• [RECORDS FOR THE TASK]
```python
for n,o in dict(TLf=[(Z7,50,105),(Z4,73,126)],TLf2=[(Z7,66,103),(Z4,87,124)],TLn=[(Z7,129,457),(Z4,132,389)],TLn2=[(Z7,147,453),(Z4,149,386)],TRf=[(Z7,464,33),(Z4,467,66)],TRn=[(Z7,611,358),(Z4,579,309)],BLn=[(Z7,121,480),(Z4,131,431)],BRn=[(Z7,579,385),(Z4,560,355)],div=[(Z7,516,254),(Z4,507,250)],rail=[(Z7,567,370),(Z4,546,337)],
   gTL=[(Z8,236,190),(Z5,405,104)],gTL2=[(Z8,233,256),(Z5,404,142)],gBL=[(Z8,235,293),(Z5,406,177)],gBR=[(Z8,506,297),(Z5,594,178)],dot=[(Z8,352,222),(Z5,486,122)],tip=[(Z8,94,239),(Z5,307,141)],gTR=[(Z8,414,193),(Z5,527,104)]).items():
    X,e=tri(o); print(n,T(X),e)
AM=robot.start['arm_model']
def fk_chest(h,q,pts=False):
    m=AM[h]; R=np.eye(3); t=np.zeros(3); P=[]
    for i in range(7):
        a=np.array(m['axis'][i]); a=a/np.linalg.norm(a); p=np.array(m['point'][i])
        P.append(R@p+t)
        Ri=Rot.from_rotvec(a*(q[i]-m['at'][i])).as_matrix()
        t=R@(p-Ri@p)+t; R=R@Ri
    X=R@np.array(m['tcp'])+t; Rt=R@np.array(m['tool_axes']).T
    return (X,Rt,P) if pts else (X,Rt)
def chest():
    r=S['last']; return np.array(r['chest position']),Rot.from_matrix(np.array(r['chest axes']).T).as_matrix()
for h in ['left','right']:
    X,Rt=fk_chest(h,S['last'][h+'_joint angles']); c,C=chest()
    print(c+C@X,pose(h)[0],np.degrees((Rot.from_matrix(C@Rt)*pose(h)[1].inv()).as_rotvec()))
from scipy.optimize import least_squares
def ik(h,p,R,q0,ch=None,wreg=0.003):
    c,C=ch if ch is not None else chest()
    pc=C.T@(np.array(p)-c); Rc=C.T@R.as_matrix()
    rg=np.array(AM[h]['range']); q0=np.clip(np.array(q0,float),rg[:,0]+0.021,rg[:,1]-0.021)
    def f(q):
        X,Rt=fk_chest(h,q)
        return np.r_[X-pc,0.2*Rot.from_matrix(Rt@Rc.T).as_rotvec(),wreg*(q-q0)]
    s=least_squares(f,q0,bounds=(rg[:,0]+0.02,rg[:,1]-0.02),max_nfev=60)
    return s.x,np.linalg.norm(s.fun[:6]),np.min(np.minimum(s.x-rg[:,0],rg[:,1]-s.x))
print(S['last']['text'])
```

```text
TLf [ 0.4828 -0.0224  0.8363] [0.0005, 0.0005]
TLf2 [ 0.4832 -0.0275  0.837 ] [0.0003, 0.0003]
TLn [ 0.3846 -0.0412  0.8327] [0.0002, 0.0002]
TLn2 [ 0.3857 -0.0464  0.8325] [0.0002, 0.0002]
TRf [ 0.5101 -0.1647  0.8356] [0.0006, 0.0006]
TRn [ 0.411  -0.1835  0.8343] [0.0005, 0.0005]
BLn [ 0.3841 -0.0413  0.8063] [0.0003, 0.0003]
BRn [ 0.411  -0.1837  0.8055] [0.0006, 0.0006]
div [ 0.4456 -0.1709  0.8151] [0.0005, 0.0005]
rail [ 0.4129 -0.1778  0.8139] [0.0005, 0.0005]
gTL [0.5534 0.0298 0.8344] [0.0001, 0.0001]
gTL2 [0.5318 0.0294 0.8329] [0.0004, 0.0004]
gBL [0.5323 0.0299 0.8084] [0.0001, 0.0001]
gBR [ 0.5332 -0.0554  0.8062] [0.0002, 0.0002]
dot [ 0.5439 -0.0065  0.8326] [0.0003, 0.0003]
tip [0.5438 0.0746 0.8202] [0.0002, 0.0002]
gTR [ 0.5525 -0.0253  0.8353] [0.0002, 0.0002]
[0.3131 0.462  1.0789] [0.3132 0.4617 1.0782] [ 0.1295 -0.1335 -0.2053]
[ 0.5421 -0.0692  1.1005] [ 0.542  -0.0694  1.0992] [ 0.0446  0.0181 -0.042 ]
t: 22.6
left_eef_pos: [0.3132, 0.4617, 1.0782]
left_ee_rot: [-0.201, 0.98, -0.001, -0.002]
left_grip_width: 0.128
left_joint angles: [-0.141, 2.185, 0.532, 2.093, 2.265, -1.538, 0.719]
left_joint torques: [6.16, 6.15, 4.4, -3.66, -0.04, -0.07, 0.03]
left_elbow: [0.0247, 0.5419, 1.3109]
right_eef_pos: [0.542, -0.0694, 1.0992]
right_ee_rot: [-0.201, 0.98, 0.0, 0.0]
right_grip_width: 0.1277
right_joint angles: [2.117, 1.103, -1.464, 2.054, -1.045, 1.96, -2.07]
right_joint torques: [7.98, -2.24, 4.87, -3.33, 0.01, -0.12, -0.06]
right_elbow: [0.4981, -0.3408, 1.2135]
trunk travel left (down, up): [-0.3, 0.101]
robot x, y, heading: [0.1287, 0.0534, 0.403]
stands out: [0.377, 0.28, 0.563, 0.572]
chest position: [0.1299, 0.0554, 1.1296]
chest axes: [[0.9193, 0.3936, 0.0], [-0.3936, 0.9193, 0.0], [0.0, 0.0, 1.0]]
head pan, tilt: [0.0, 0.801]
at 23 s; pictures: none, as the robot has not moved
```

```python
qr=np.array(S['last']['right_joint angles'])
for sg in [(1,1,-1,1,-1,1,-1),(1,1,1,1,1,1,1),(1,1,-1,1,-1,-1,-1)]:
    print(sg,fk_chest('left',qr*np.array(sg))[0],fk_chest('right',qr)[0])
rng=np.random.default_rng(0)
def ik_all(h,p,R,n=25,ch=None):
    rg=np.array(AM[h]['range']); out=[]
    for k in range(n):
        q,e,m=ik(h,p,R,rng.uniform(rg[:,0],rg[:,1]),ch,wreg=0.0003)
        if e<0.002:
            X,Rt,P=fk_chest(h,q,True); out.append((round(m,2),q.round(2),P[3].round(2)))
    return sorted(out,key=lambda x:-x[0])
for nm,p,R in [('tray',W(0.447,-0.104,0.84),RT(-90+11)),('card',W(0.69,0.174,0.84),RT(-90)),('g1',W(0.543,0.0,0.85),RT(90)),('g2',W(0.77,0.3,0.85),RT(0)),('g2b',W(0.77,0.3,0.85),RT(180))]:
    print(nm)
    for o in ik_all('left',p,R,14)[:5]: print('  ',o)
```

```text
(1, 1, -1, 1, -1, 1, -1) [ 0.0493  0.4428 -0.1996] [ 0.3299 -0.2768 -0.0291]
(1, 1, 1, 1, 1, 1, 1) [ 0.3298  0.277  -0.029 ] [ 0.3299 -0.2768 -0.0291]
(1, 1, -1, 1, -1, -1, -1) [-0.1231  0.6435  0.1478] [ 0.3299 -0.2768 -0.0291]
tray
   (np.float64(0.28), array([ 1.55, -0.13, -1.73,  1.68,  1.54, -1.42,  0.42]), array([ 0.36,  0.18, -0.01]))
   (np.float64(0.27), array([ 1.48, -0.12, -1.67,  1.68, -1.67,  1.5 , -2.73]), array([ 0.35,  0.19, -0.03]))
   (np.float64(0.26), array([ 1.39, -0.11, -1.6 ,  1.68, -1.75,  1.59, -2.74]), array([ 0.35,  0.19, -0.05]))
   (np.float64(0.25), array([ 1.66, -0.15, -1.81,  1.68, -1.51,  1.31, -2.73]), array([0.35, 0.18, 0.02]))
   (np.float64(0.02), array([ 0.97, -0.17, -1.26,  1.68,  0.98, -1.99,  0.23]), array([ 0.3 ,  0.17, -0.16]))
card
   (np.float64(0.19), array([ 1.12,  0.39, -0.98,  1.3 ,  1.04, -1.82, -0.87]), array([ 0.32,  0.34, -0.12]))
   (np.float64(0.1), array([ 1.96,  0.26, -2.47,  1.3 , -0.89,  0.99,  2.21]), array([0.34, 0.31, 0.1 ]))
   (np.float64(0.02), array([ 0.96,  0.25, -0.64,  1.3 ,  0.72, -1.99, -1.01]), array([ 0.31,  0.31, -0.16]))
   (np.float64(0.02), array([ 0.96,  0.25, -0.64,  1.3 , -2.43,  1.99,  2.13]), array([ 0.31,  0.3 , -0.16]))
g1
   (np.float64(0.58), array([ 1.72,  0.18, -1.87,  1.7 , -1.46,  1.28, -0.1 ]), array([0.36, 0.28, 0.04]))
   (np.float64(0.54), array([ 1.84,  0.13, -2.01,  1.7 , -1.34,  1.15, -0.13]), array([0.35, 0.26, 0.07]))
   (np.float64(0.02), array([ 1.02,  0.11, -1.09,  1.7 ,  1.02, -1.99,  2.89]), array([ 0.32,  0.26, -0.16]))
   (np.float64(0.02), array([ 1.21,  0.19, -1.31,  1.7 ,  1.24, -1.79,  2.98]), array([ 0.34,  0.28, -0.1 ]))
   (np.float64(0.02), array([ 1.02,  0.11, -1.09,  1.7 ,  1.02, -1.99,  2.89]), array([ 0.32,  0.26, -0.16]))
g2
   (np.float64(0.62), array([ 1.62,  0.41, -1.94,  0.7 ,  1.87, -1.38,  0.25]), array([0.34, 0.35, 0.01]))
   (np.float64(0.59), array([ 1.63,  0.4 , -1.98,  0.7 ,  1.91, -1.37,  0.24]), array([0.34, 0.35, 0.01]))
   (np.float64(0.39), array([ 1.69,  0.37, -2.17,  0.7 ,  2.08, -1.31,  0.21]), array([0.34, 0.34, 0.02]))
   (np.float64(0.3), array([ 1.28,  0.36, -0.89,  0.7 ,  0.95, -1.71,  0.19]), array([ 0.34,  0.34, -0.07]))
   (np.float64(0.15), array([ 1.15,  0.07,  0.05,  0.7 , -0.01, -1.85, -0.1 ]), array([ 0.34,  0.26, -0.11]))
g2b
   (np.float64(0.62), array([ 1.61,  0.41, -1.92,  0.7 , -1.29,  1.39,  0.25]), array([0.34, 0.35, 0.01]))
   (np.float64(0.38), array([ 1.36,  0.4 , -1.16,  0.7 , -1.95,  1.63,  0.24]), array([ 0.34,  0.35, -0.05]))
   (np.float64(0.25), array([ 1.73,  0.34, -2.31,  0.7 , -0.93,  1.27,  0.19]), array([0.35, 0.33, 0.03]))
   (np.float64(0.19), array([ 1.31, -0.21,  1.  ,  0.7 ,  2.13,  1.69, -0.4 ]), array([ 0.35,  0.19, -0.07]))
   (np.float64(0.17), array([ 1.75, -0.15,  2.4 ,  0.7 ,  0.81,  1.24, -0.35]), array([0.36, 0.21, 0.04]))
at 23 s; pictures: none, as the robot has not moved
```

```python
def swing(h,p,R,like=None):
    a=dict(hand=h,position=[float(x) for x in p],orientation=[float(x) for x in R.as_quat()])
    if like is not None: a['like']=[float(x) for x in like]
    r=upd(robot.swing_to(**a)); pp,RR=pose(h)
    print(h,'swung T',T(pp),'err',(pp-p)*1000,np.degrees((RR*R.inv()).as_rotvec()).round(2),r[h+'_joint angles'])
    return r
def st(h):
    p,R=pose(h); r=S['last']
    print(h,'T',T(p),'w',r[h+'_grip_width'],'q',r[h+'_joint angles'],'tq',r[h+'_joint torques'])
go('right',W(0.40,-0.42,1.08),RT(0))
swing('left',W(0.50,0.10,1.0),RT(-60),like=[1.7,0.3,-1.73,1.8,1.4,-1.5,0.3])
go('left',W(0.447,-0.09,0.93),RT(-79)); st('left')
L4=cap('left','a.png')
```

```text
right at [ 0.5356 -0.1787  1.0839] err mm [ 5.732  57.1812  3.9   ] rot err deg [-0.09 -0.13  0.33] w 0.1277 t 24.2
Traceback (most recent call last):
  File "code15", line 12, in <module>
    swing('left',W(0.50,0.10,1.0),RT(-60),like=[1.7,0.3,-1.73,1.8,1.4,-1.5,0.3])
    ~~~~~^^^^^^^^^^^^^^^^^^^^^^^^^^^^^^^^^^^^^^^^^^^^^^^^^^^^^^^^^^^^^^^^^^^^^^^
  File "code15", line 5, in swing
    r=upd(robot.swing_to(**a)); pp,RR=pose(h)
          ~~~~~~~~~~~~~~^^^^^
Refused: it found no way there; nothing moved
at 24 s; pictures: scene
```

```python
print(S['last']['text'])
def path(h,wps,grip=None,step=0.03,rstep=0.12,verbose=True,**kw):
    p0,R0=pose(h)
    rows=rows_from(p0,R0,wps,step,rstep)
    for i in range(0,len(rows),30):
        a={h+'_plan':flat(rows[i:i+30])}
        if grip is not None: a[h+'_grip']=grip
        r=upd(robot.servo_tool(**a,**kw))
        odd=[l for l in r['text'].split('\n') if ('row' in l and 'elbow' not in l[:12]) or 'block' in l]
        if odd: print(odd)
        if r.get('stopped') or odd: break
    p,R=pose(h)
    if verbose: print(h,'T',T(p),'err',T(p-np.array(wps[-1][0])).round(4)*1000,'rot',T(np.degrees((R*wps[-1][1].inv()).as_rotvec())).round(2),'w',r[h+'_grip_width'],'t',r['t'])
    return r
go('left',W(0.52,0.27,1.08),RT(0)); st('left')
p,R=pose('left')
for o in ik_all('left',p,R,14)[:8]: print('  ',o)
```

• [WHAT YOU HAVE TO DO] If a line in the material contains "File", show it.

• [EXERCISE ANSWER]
  File "code15", line 12, in <module>
  File "code15", line 5, in swing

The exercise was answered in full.